J Cardiovasc Dis Res. 2010 Jul-Sep; 1(3): 145–151.
PMCID: PMC2982203

Possible involvement of α1-adrenergic receptor and KATP channels in cardioprotective effect of remote aortic preconditioning in isolated rat heart

Abstract

Background:

Remote preconditioning is a phenomenon in which brief episodes of ischemia and reperfusion to remote organs protect the target organ against sustained ischemia/reperfusion (I/R)-induced injury. Protective effects of remote aortic preconditioning (RAPC) are well established in the heart, but their mechanisms still remain to be elucidated.

Objective:

This study has been designed to investigate the possible involvement of α-1-adrenergic receptor (AR) and KATP channels in cardio-protective effect of RAPC in isolated rat heart.

Materials and Methods:

Four episodes of ischemia and reperfusion, each comprising of 5 min occlusion and 5 min reperfusion, were used to produce RAPC. Isolated perfused rat heart was subjected to global ischemia for 30 min followed by reperfusion for 120 min. Coronary effluent was analyzed for LDH and CK-MB release to assess the degree of cardiac injury.
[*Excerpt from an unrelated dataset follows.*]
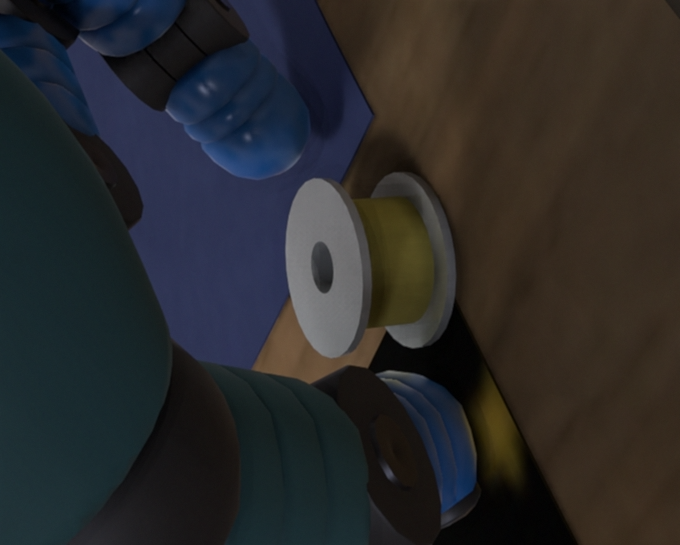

Myocardial infarct size was estimated macroscopically using TTC staining.

Results:

Phenylephrine (20 μ/kg i.p.), as α-1-AR agonist, was noted to produce RAPC-like cardio-protection. However, administration of glibenclamide concomitantly or prior to phenylephrine abolished cardioprotection. Moreover, prazocin (1 mg/kg. i.p), as α-1-AR antagonist and glibenclamide (1 mg/kg i.p), a KATP channel blocker, abolished the cardioprotective effect of RAPC.

Conclusion:

These data provide the evidence that α-1-AR activation involved in cardioprotective effect of RAPC-mediated trough opening of KATP channels.

Keywords: Cardio-protection, ischemic preconditioning, ischemia / reperfusion injury, remote aortic preconditioning

INTRODUCTION

Coronary artery disease represents a global burden on health care resources, and it is the leading cause of morbidity and mortality in the world by 2020.[1] Repeated short episodes of ischemia and reperfusion have been demonstrated to make myocardium transiently more resistant to deleterious effects of prolonged ischemia and this paradoxical form of myocardial adaptation has been termed as ischemic preconditioning.[2] The occlusion of circumflex artery has produced protection of myocardium supplied by left anterior descending coronary artery and this phenomenon is termed as intracardiac preconditioning.[3] Short occlusion of renal[4] abdominal aorta or mesenteric artery[5] has been documented to prevent myocardium against ischemia and reperfusion-induced injury. This phenomenon has been termed as “remote preconditioning” or intraorgan preconditioning or preconditioning at distant site.[6,7] RAPC is well-documented in various animal models, but the molecular mechanism involved in remote preconditioning is still not well defined.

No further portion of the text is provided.